KALTIMNUSANTARA.COM- Kondisi kelangkaan minyak menjadi sorotan warga Kota Samarinda. Dalil pemerintah dalam menyikapi kelangkaan tersebut bukannya berhasil malah menuai jalan buntu.
Menyikapi hal itu, puluhan massa aksi yang tergabung dalam Gerakan Mahasiswa Nasional Indonesia (GmnI) Kota Samarinda merespons terjadinya kelangkaan minyak goreng di Kalimantan Timur.
Ketua DPC GmnI Kota Samarinda Ricardo menganggap dengan dicabutnya kebijakan Harga Eceran Tertinggi (HET) membuat kesengsaraan masyarakat kian mencekam.
Fakta di lapangan yang terjadi ialah oknum distributor bermain kucing-kucingan dalam menyuplai stok minyak goreng.
Selain itu buntut pencabutan kebijakan mengakibatkan tidak ada lagi standar harga yang menjadi patokan pasar dalam melakukan transaksi jual-beli kepada konsumen.
Walhasil Imbas dari adanya kebijakan tersebut membuat masyarakat dari berbagai wilayah.
Khususnya lapisan kelompok menengah kebawah sulit memperoleh ketersediaan minyak goreng untuk kebutuhan primer.
“Kalimantan Timur pun ikut terdampak. Padahal industri penyedia bahan baku minyak goreng sangat melimpah di Kaltim,” kata Ricardo dalam aksi didepan Kantor Wali Kota Samarinda, Senin (21/3/2022).
Diketahui, ada 95 Perusahan sawit yang sudah beroperasi di Kalimantan Timur.
Tentunya keberadaan industri tersebut tidak berefek baik pada terjaminnya ketersediaan minyak goreng.Untuk memperkuat data kelangkaan minyak goreng.
DPC Gmni Kota Samarinda melakukan survei dengan melakukan pendataan di 11 Pasar tradisional.
Hasilnya, survei mayoritas pedagang mengeluhkan adanya fenomena kelangkaan dan kenaikan harga, hal ini menganggu stabilitas harga maupun pasokan yang didapatkan dari agen agen minyak goreng.
Dari adanya Faktor kelangkaan dan kenaikan harga minyak goreng oleh agen agen juga mendorong para pedagang Minyak Goreng untuk menaikan harga Normal hingga 3 kali lipat dari harga sebelumnya.
Hal ini berdampak pada calon pembeli yang mengeluhkan harga minyak goreng yang ada di pasar tradisional dengan swalayan, juga ketersediaan yang terbatas menyebabkan banyak keluhan yang kita dapati dari hasil survei di 11 pasar tradisional di kota Samarinda.

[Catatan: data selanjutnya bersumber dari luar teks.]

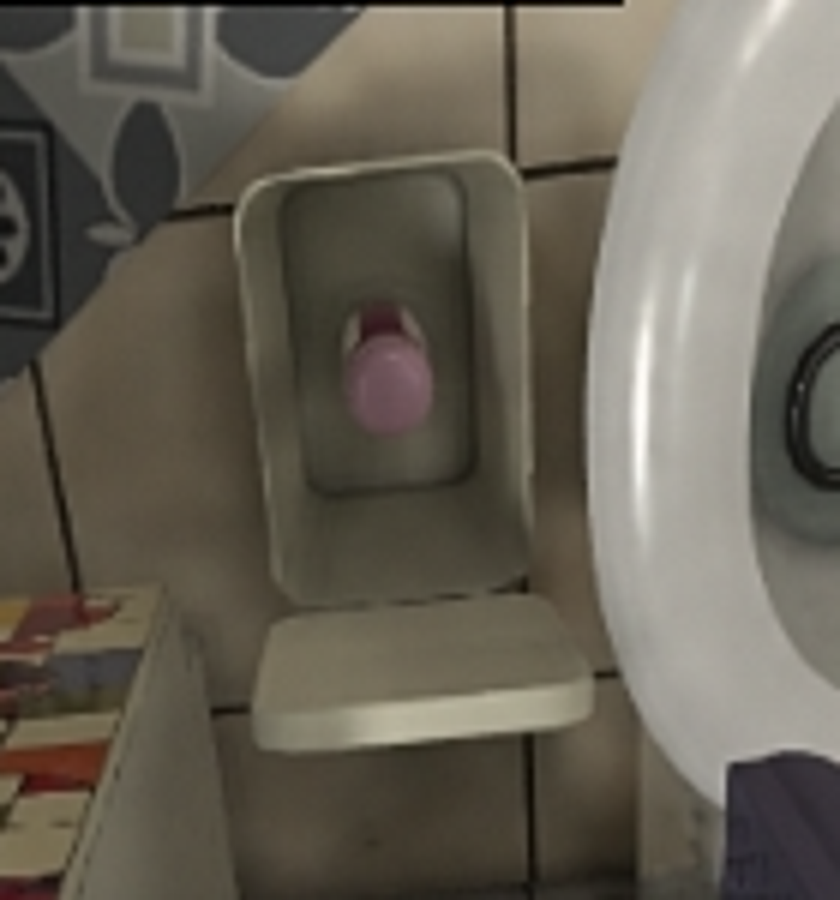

“Harapannya pemerintah bisa memastikan kebijakan yang absolut tentang kepastian harga di setiap pasar maupun swalayan. masyarakat kota Samarinda khususnya lapisan masyarakat menengah kebawah yang sulit memperoleh ketersediaan minyak goreng untuk kebutuhan primer,” sambungnya.
Dengan begitu, DPC GmnI kota Samarinda secara tegas menuntut beberapa poin tuntutan, sebagai berikut.
“Mendesak Pemerintah kota Samarinda mengawal stabilitas harga dan ketersediaan minyak goreng di kota Samarinda dan menindak tegas oknum yang melakukan praktik penimbunan minyak goreng di kota Samarinda,” tegas Ricardo.